Para que los procesadores tengan un funcionamiento óptimo, es necesario mantenerlos a una temperatura estable, por debajo de los límites establecidos por el fabricante de cada uno de los componentes para evitar interrupciones o fallos del funcionamiento global del servidor. Este tipo de problema suele resolverse una vez que se recuperan las temperaturas óptimas si bien, en casos extremos, cuando el sistema de refrigeración de un servidor se estropea por completo, puede producirse una avería permanente.
Eliminar el calor excesivo de las diferentes partes de un servidor es un proceso complejo con poca tolerancia a los errores. Implica muchos pasos diferentes para expulsar el calor del componente, y posteriormente, del sistema. Cada uno de estos pasos en el ciclo de la refrigeración debe ser controlado de forma cuidadosa para proporcionar el mayor rendimiento posible.
El ciclo de refrigerado dentro de un servidor funciona de una forma similar al ciclo del agua. Del mismo modo que el agua fluye desde las cumbres más altas hasta otras que se encuentran a menor altura, el calor fluye desde las áreas con mayores temperaturas hacia las que se encuentran más frías. Al planificar el control de la temperatura en el interior del servidor, se tiene en cuenta cuáles son los elementos que generan mayor calor para diseñar un sistema que permita expulsar ese excedente de temperatura al exterior. Los servidores utilizan un sistema de refrigeración que aprovecha la diferencia de temperatura existente entre los componentes y procesadores internos y el exterior del aparato, de forma que el calor interno se disipe. Para conseguirlo, se utilizan ventiladores que facilitan la circulación interna del aire y expulsan el calor superfluo de ciertos componentes a través de las salidas de ventilación.
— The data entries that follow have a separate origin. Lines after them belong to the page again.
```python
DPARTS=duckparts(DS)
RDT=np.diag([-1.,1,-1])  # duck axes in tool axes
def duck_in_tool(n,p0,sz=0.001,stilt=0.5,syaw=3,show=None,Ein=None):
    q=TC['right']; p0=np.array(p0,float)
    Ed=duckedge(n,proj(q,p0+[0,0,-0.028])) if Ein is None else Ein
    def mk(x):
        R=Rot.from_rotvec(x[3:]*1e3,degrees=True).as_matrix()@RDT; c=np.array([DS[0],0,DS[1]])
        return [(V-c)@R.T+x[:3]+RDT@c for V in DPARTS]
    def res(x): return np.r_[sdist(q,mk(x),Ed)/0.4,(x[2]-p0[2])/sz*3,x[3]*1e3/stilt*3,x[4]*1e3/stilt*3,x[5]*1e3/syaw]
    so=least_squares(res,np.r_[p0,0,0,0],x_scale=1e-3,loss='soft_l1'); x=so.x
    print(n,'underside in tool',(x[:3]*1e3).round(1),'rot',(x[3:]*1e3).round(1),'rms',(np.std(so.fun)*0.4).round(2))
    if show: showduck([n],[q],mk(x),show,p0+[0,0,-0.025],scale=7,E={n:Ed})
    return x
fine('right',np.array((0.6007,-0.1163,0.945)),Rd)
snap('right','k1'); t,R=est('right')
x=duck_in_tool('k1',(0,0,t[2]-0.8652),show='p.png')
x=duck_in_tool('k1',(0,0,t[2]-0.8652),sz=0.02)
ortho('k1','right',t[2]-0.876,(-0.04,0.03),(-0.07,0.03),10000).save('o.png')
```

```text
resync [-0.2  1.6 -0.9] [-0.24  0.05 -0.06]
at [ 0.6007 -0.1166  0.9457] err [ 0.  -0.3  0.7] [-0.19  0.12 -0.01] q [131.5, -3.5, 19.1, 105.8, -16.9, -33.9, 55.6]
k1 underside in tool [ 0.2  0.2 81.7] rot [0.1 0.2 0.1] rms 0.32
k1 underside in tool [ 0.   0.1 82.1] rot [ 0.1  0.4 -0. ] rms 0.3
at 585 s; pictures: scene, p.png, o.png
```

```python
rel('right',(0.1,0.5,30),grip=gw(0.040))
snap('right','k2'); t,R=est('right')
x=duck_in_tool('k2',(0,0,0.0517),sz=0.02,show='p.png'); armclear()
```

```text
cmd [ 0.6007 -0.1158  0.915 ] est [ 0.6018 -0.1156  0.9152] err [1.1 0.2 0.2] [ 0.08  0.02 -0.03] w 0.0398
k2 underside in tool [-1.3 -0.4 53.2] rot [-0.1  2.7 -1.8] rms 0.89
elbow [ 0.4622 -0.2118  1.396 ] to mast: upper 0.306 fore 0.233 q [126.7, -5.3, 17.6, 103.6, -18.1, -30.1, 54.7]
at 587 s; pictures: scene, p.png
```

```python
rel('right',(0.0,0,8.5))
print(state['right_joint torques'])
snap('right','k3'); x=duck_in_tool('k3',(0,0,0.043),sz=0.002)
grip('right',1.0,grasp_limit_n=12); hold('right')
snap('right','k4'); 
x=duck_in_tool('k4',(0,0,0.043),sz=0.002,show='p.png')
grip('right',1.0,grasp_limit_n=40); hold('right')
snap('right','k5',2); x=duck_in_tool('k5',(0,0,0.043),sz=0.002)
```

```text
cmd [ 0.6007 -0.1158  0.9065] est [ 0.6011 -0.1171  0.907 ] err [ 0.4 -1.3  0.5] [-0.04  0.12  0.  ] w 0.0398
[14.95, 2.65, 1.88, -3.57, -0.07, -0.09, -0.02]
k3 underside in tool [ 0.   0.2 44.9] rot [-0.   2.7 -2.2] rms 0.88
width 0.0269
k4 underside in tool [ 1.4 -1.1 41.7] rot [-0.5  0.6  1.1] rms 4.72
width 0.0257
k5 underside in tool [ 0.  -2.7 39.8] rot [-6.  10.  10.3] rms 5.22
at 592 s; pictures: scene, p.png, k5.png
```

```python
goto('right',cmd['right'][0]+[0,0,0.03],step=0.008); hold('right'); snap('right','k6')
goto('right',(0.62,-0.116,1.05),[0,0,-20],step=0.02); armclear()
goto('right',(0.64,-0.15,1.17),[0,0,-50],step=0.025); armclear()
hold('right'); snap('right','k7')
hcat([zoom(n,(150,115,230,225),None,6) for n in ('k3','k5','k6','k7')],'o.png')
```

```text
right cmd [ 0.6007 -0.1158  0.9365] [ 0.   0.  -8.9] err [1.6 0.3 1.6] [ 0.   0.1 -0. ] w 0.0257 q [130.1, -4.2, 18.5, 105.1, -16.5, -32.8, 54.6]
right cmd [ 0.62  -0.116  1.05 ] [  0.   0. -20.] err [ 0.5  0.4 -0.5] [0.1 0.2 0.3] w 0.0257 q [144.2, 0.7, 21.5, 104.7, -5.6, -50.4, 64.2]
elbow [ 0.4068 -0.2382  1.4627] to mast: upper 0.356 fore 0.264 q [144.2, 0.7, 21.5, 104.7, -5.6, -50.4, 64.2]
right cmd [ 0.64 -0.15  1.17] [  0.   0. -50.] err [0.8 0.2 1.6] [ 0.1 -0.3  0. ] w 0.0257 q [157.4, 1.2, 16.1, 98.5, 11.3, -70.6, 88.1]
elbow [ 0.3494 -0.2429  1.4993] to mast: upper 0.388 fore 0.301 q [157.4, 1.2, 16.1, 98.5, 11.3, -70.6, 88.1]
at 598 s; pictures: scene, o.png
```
Al diseñar los servidores ProLiant, los ingenieros de hp estudiaron cuidadosamente cada uno de esos procesos para garantizar que el recalentamiento no pueda degradar el rendimiento del producto final o dañar sus componentes.
Todos los servidores ProLiant están diseñados para sacar el máximo rendimiento a las especificaciones de los procesadores, incluso en situaciones de máximo rendimiento y en entornos con temperaturas superiores a 35º centígrados, lo que aún proporciona un amplio margen de seguridad.
Para probar sus nuevos servidores, hp utiliza y desarrolla diferentes prototipos de chasis, generadores ratificales de calor, software de prueba agresivos y entornos con condiciones térmicas extremas que simulan al límite las peores condiciones operativas de un uso real.
Esto incluye también la colaboración con los fabricantes de los diferentes componentes de sus productos, de forma que pueda garantizar que todos los elementos han sido diseñados y optimizados para su utilización en los servidores ProLiant.